20:23 - Leo Laporte (Host)
It doesn't always work if it does a three-pointer, then I'll be impressed.

20:27 - Larry Magid (Guest)
Remember, this is a car driving itself, a car that a consumer can buy for $38,000. That's what the new Model 3 costs if you buy the short-range version, and on any road. I mean, I drove it on dirt roads, I drove it on alleys. Did you have 12.3? I have 12.4. I had three, I had three and now I have four.

20:47 - Leo Laporte (Host)
So that's what I'm asking Is there a big jump? Cause Elon saying like this is what did he say? 12.4 is another big jump in capabilities.

20:55 - Larry Magid (Guest)
I haven't seen a big jump yet. I've seen some improvements, but, um, I think 12 point whatever is it, is it made it was a major light leap from 11. I mean, that's all I can say for sure. Yeah, at least in my tip. Yeah, and you know, again, I'm not about to sit in the back seat and let it take me somewhere. I, I'm definitely very much on top of it but well, that's, I guess, what I'm saying.

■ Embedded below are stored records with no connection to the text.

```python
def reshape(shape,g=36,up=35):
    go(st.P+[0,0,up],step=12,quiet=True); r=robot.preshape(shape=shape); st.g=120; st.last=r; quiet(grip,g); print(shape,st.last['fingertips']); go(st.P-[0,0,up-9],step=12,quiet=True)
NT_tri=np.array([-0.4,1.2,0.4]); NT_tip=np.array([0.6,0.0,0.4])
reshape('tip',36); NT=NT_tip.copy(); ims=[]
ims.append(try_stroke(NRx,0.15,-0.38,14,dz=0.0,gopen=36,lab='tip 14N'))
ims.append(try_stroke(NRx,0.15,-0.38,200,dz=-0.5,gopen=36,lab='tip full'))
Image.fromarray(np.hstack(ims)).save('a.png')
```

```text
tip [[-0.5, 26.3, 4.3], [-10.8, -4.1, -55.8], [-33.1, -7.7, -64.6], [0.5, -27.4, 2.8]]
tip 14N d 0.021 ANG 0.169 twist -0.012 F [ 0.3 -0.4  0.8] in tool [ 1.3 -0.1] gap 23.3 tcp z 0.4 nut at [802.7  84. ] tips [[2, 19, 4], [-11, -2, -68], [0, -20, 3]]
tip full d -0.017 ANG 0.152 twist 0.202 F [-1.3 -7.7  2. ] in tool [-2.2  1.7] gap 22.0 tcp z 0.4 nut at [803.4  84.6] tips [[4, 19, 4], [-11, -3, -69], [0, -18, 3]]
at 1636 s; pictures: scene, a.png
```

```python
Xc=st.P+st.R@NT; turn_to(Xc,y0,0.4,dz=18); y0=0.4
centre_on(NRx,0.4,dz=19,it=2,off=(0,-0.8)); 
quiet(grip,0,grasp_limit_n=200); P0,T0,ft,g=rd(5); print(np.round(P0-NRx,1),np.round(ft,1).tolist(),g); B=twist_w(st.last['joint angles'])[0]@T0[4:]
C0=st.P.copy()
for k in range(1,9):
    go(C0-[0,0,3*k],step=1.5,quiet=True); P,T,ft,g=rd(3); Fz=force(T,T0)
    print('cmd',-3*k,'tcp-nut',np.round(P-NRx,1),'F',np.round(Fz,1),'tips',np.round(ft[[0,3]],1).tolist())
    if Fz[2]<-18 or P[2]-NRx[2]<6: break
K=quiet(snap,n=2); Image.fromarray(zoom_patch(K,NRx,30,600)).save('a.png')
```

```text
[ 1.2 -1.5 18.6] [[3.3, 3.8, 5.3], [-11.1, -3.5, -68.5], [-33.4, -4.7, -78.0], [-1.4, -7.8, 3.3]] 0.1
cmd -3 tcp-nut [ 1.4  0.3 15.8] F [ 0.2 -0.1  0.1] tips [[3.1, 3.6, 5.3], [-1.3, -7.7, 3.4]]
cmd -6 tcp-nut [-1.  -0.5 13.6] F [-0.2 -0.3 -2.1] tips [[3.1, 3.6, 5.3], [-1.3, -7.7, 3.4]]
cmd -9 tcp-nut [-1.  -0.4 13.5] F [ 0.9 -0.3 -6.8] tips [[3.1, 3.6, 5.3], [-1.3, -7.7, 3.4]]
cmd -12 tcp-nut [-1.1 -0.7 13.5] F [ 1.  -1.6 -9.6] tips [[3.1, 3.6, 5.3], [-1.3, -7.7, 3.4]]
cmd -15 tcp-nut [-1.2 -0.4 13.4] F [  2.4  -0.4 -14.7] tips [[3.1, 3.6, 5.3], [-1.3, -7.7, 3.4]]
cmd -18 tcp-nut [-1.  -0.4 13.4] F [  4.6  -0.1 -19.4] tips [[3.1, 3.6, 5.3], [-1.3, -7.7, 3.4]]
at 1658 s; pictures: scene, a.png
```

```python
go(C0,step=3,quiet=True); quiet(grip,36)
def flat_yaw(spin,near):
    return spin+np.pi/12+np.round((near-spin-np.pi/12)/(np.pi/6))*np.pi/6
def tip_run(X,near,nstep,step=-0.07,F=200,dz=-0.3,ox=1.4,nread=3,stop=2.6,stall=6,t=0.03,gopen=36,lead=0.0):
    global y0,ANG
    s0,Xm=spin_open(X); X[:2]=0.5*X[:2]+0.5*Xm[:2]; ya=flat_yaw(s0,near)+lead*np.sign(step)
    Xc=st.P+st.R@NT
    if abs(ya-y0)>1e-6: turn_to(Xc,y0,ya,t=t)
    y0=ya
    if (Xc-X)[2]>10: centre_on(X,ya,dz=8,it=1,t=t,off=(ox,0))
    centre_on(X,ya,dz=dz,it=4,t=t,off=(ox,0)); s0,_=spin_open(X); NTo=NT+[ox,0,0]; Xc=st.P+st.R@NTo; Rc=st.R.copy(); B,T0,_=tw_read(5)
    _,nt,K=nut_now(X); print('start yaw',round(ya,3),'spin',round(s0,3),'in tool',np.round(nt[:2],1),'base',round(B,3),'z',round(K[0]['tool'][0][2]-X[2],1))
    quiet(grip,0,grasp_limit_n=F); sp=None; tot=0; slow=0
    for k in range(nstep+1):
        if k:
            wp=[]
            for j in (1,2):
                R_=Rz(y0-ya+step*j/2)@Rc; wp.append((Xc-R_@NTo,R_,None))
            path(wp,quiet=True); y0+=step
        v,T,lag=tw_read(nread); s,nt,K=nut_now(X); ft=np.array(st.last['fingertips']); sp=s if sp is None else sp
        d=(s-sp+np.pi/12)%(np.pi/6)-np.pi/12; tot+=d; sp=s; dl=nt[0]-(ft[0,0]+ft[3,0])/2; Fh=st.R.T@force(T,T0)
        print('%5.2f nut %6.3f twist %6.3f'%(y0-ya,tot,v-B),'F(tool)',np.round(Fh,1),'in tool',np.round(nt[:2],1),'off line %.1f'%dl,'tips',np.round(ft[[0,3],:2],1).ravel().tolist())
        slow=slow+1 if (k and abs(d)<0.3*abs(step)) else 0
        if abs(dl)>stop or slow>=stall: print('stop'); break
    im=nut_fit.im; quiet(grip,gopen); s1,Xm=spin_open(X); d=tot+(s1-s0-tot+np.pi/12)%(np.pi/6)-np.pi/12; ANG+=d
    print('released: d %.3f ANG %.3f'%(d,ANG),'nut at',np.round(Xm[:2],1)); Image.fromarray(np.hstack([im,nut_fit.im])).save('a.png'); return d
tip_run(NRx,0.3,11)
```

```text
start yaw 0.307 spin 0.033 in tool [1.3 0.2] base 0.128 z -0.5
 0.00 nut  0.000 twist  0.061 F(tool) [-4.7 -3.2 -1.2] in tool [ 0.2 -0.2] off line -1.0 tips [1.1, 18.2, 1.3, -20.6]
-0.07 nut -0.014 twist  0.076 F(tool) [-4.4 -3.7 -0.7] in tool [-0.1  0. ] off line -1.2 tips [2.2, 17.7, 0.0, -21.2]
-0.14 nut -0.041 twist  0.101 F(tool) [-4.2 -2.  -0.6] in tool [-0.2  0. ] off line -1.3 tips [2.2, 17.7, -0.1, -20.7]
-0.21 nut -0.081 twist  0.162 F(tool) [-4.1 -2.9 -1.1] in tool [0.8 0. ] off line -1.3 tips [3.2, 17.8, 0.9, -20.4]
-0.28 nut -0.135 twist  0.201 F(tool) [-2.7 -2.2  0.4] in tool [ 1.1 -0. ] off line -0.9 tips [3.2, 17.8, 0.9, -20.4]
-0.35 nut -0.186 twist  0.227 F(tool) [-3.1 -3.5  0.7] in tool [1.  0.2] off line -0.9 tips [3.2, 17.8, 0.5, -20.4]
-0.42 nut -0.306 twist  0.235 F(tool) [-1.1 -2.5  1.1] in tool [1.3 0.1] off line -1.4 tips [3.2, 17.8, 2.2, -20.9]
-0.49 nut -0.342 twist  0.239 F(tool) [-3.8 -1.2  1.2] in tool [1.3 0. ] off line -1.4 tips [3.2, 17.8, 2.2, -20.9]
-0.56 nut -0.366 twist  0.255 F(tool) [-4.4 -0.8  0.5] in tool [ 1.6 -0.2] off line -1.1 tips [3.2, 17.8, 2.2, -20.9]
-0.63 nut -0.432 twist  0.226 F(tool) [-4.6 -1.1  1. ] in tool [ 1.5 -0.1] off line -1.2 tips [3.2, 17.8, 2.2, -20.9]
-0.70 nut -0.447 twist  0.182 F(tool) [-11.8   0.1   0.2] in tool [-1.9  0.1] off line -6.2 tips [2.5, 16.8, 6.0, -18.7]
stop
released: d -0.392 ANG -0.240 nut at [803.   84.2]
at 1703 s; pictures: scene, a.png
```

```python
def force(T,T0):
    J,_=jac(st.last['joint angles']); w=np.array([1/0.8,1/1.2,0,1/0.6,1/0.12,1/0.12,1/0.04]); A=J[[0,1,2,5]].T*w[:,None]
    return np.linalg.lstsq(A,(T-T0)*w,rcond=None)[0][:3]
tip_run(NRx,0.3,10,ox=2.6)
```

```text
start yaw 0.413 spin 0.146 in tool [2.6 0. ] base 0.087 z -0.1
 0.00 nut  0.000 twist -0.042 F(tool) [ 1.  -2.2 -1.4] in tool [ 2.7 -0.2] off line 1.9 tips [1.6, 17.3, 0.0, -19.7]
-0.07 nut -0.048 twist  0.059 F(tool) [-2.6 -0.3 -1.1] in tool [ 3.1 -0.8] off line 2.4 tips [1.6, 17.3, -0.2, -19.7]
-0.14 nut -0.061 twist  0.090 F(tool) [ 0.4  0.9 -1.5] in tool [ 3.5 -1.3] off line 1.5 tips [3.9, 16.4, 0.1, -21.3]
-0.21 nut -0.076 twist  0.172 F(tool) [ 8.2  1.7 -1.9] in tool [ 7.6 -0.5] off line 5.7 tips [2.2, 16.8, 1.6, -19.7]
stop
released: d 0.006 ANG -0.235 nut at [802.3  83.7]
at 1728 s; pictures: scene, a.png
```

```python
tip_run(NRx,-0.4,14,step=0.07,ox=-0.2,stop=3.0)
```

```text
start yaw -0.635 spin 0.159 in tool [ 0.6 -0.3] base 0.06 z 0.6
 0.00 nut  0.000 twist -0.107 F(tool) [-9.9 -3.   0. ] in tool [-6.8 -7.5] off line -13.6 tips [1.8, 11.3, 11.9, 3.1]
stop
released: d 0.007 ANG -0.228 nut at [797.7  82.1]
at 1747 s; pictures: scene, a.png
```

21:17 - Leo Laporte (Host)
in fact, that's exactly what the point I'm making, which is we've tempered our expectations. We know it's not going to drive us everywhere Right, it's assisting us, but it is a very useful partner in assisting us.

21:32 - Larry Magid (Guest)
Well, frankly, unlike what a lot of people say, it's dangerous. I actually feel a lot safer, especially on the highway, when I'm making a lane change and I've got all these cameras looking out for you to make sure that I'm not going to hit somebody as I make that lane change. So I use it and my eyes and my mirrors and so far it's never made a mistake on the highway like that. It once almost drove over a mattress. It has made some mistakes.

21:53 - Leo Laporte (Host)
Well, who hasn't almost driven over a mattress, exactly?

22:00 - Larry Magid (Guest)
It's never been a close call on a lane change.

22:02 - Leo Laporte (Host)
It's okay if the mattress is in the highway. It's different if the mattress is at home. Let's just say there's a qualitative difference in the driving. I've had my car. I had a Tesla which my wife called Christine because it would try to hit her in the head, it would drive her off the road, oh yeah you had the Model X.

22:26
Yeah, I had the Model X. So that was a long time ago. That was five years ago or something. Um, I now have a i5, which bmw, which has also very similar adas, assisted driver stuff, but it I was driving down the road and the freeway off-ramp came along and it started going that way. I had to grab the wheel, nothing but that's your. So that's the thing. And I bet you, larry, you don't close your eyes. Of course not, you're paying attention. My wife does.

22:57
She's closing her eyes because she's in the passenger seat. She's scared as hell.

23:01 - Larry Magid (Guest)
No, I'm paying attention.

23:02 - Leo Laporte (Host)
You're paying attention and maybe even keeping your hands on the wheel. Unlike the Tesla, my Ford and the BMW have cameras watching you and the BMW man you look over here it goes. Hey, pay attention. I mean, it really shouts at you.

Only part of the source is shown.